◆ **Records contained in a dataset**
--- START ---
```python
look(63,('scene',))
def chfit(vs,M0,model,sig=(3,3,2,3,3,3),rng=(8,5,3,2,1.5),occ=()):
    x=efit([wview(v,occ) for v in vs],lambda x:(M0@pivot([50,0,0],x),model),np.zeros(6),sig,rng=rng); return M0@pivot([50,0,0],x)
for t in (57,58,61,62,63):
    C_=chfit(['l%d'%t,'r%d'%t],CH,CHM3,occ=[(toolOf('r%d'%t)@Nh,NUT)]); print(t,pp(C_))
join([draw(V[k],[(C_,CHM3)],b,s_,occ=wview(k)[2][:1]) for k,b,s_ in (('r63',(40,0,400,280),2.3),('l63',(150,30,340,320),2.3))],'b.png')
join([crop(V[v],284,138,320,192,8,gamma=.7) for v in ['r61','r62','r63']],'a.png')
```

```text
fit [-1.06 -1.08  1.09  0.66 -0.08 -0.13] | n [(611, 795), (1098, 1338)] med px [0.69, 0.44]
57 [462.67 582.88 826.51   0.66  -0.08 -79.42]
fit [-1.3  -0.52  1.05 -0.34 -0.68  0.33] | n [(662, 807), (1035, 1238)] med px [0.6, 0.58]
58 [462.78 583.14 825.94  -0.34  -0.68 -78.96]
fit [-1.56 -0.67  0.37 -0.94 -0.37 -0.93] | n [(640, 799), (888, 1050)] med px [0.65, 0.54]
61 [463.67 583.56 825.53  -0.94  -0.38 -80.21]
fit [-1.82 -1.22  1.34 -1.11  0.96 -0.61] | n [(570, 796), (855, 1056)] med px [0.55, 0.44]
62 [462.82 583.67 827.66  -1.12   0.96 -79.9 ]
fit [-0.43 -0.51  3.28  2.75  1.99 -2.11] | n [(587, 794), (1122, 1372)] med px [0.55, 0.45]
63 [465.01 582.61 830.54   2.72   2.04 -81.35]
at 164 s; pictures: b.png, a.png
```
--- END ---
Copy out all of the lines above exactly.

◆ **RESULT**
```python
look(63,('scene',))
def chfit(vs,M0,model,sig=(3,3,2,3,3,3),rng=(8,5,3,2,1.5),occ=()):
    x=efit([wview(v,occ) for v in vs],lambda x:(M0@pivot([50,0,0],x),model),np.zeros(6),sig,rng=rng); return M0@pivot([50,0,0],x)
for t in (57,58,61,62,63):
    C_=chfit(['l%d'%t,'r%d'%t],CH,CHM3,occ=[(toolOf('r%d'%t)@Nh,NUT)]); print(t,pp(C_))
join([draw(V[k],[(C_,CHM3)],b,s_,occ=wview(k)[2][:1]) for k,b,s_ in (('r63',(40,0,400,280),2.3),('l63',(150,30,340,320),2.3))],'b.png')
join([crop(V[v],284,138,320,192,8,gamma=.7) for v in ['r61','r62','r63']],'a.png')
```

```text
fit [-1.06 -1.08  1.09  0.66 -0.08 -0.13] | n [(611, 795), (1098, 1338)] med px [0.69, 0.44]
57 [462.67 582.88 826.51   0.66  -0.08 -79.42]
fit [-1.3  -0.52  1.05 -0.34 -0.68  0.33] | n [(662, 807), (1035, 1238)] med px [0.6, 0.58]
58 [462.78 583.14 825.94  -0.34  -0.68 -78.96]
fit [-1.56 -0.67  0.37 -0.94 -0.37 -0.93] | n [(640, 799), (888, 1050)] med px [0.65, 0.54]
61 [463.67 583.56 825.53  -0.94  -0.38 -80.21]
fit [-1.82 -1.22  1.34 -1.11  0.96 -0.61] | n [(570, 796), (855, 1056)] med px [0.55, 0.44]
62 [462.82 583.67 827.66  -1.12   0.96 -79.9 ]
fit [-0.43 -0.51  3.28  2.75  1.99 -2.11] | n [(587, 794), (1122, 1372)] med px [0.55, 0.45]
63 [465.01 582.61 830.54   2.72   2.04 -81.35]
at 164 s; pictures: b.png, a.png
```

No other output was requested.